Tak ada pendidikan yang berhasil di atas perut yang lapar.
Kalimat sederhana ini menjadi titik tolak pemahaman baru tentang bagaimana bangsa ini harus membangun masa depan.
Sebab, bagaimana mungkin anak bisa belajar dengan fokus kalau ia datang ke sekolah dalam keadaan lapar atau kekurangan gizi?
Program Makan Bergizi Gratis (MBG) yang kini digulirkan oleh pemerintahan Prabowo Subianto membawa cara pandang baru terhadap pendidikan, bahwa mencerdaskan kehidupan bangsa tidak hanya soal kurikulum dan ujian, tetapi juga tentang piring makan dan gizi anak bangsa.
Pendidikan Tak Bisa Dilepaskan dari Gizi
Data dari Kementerian Kesehatan menunjukkan bahwa 21,6% anak balita Indonesia masih mengalami stunting (SSGI 2022).
Angka ini memang sudah menurun dibanding dua dekade lalu yang dimana sekitar 41,5% pada tahun 2000 tetapi tetap tergolong tinggi dibanding negara-negara tetangga seperti Vietnam (19,6%), Malaysia (16,1%), dan Thailand (11,3%).
Masalah gizi ini bukan sekadar isu kesehatan, melainkan persoalan pendidikan dan produktivitas jangka panjang.
Anak yang mengalami kekurangan gizi kronis (stunting) cenderung memiliki daya konsentrasi, kemampuan kognitif, dan prestasi akademik yang lebih rendah.
Penelitian dari Universitas Berkeley (Glewwe & Miguel) menunjukkan bahwa anak yang sehat dan cukup gizi memiliki peluang lebih tinggi untuk menyelesaikan sekolah dan mendapatkan nilai akademik yang lebih baik.
Di sisi lain, World Food Programme (WFP) mencatat bahwa program makanan sekolah di berbagai negara seperti India, Kenya, dan Brasil secara signifikan meningkatkan kehadiran siswa, menurunkan angka putus sekolah, dan memperbaiki nilai ujian.
Artinya, memberi makan anak di sekolah bukan sekadar tindakan sosial, tapi investasi cerdas dalam pendidikan dan pembangunan bangsa.
Melalui program Makan Bergizi Gratis, pemerintah berupaya menyiapkan anak Indonesia agar datang ke kelas dalam keadaan sehat, berenergi, dan siap belajar.
Setiap piring nasi, sayur, dan lauk sederhana yang diterima anak di sekolah adalah simbol kecil dari kehadiran negara di ruang kelas.
Prabowo pernah menegaskan "Pembangunan manusia dimulai dari dapur."

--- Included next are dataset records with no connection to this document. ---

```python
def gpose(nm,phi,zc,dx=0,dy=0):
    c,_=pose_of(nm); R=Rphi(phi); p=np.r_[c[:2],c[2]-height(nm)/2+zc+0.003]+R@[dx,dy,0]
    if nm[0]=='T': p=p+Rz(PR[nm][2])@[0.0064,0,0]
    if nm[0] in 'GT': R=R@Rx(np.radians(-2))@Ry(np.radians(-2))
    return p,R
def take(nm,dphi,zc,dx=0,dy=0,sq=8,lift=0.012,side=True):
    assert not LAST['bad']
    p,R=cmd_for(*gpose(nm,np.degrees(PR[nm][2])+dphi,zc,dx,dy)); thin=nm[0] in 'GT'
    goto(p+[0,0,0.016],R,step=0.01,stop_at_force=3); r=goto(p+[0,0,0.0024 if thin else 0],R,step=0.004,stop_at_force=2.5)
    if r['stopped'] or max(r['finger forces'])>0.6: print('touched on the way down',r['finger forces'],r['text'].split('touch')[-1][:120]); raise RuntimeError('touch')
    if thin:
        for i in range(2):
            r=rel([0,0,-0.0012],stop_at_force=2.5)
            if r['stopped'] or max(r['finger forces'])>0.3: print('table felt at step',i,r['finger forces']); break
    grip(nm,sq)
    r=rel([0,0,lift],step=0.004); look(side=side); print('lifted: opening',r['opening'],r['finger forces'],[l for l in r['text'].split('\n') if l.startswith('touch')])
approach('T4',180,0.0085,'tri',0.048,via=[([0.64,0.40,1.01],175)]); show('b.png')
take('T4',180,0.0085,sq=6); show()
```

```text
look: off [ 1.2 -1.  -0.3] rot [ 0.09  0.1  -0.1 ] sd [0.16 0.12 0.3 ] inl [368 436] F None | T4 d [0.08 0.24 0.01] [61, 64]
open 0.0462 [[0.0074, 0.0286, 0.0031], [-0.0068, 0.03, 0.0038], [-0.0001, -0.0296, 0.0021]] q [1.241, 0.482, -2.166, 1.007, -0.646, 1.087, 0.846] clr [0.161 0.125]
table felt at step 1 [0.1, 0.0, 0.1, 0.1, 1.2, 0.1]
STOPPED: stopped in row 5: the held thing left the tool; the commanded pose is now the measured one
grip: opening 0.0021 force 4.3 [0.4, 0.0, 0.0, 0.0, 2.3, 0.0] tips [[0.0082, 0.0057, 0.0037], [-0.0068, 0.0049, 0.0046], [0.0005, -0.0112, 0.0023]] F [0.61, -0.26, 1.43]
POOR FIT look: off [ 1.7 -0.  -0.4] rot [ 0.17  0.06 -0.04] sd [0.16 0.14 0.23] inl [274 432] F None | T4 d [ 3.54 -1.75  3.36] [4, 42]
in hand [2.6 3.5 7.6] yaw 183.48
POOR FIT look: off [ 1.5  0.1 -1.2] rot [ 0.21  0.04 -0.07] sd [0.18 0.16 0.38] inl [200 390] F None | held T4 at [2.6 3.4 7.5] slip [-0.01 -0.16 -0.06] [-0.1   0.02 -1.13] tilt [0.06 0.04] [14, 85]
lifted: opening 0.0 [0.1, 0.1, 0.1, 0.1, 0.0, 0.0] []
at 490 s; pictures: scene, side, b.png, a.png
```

Kalimat ini menggambarkan filosofi bahwa perbaikan mutu pendidikan harus dimulai dari pemenuhan kebutuhan dasar anak-anak.
Sebelum bicara soal kecerdasan buatan atau teknologi digital, bangsa ini perlu memastikan bahwa tidak ada lagi anak sekolah yang belajar dengan perut kosong.
Studi dari Central Michigan University (2023) bahkan menunjukkan, siswa yang mendapatkan asupan bergizi secara teratur menunjukkan peningkatan signifikan dalam fokus, motivasi, dan hasil akademik.
Dengan kata lain, program gizi bukan pelengkap pendidikan melainkan fondasinya.